The essential concept behind Meteor is that it creates code for multiple platforms from one codebase. For this, it comes with a build system: Meteor Tool9. This build system is used to compile, run, deploy and publish Meteor applications.

The Meteor framework is designed with a “minimal kernel”. The largest architectural style of Meteor is that almost all functionality is contained in packages which can be imported when needed. These packages can depend on and interact with each other to deliver functionality to the developer’s application when they are imported. Likewise, any code that is placed in an import/ folder is only loaded when it is used, i.e. (lazily) imported in the JavaScript.
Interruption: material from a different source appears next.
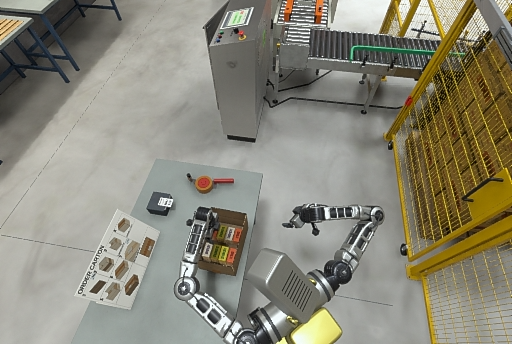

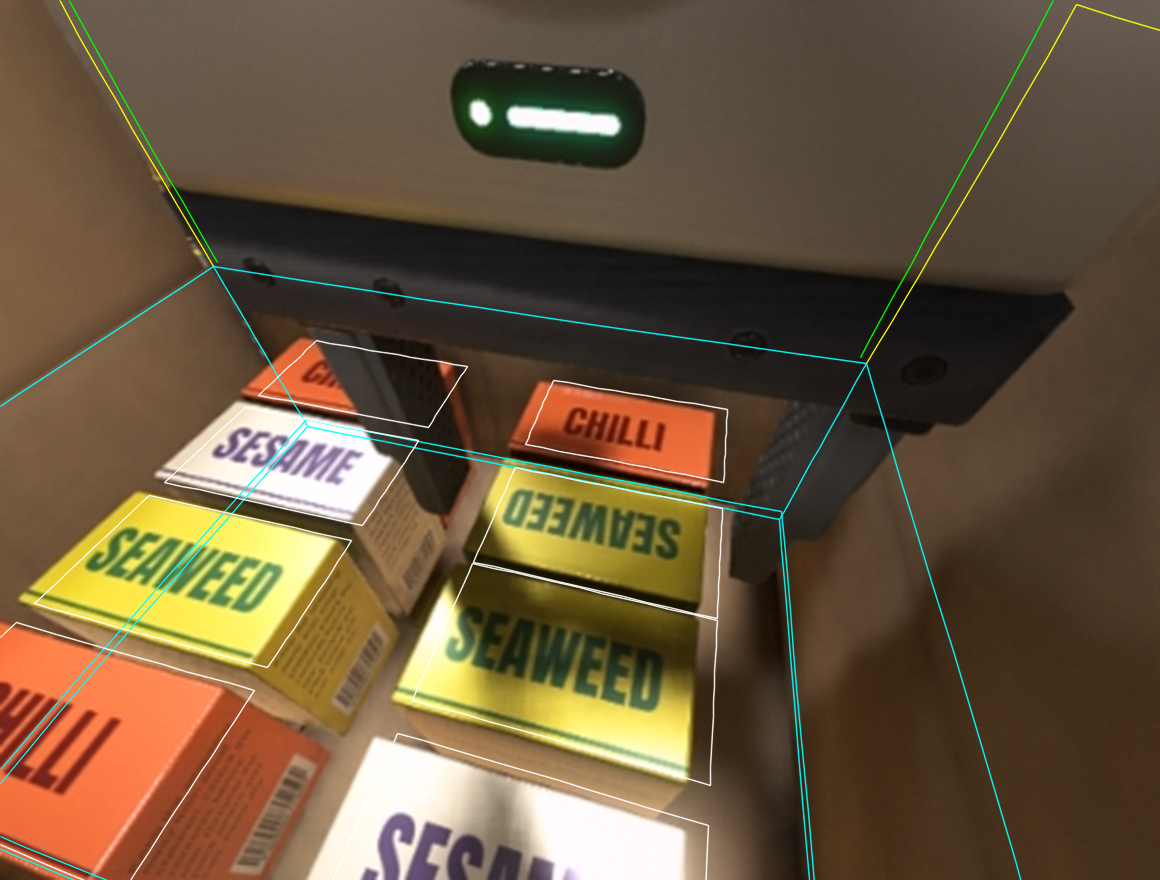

Meteor provides both the client and the server side of applications. It allows developers to provide specific code for each and common code for both10. When building the codebase, code that is placed in a client/ folder (no matter where in the file structure) is not loaded on the server and similarly code placed in a server/ folder is not loaded on the client. The code that is loaded for the client is executed in the browser or on the device of the users of the application. The code that is generated for the server is executed by NodeJS.

While the Meteor framework does not have specific run time dependencies when building the developers code into an application, a developer can incorporate dependencies like for example databases in their application.

Non-functional properties

Meteor comes with a lot of different packages. This could be an issue in terms of required memory, but Meteor provides an option to create a smaller version of Meteor. This minimalistic version contains less packages, but do not include Mongo or DDP11.

Another non-functional property is that Meteor should be easy to use for new users. On the other side of this, Meteor does not want to limit the advanced user in any way. It accomplishes this by making it so that tutorials and documentation only introduce new and more advanced concepts when a new user would be ready for them12.

Furthermore, Meteor should run on Linux, MacOS and Windows. It was originally only built to run on Linux and MacOS, but via putting filesystem calls to path and fs modules via the files.js library it can also run on Windows13. The drawback of this implementation is that some file related operations are slower on Windows.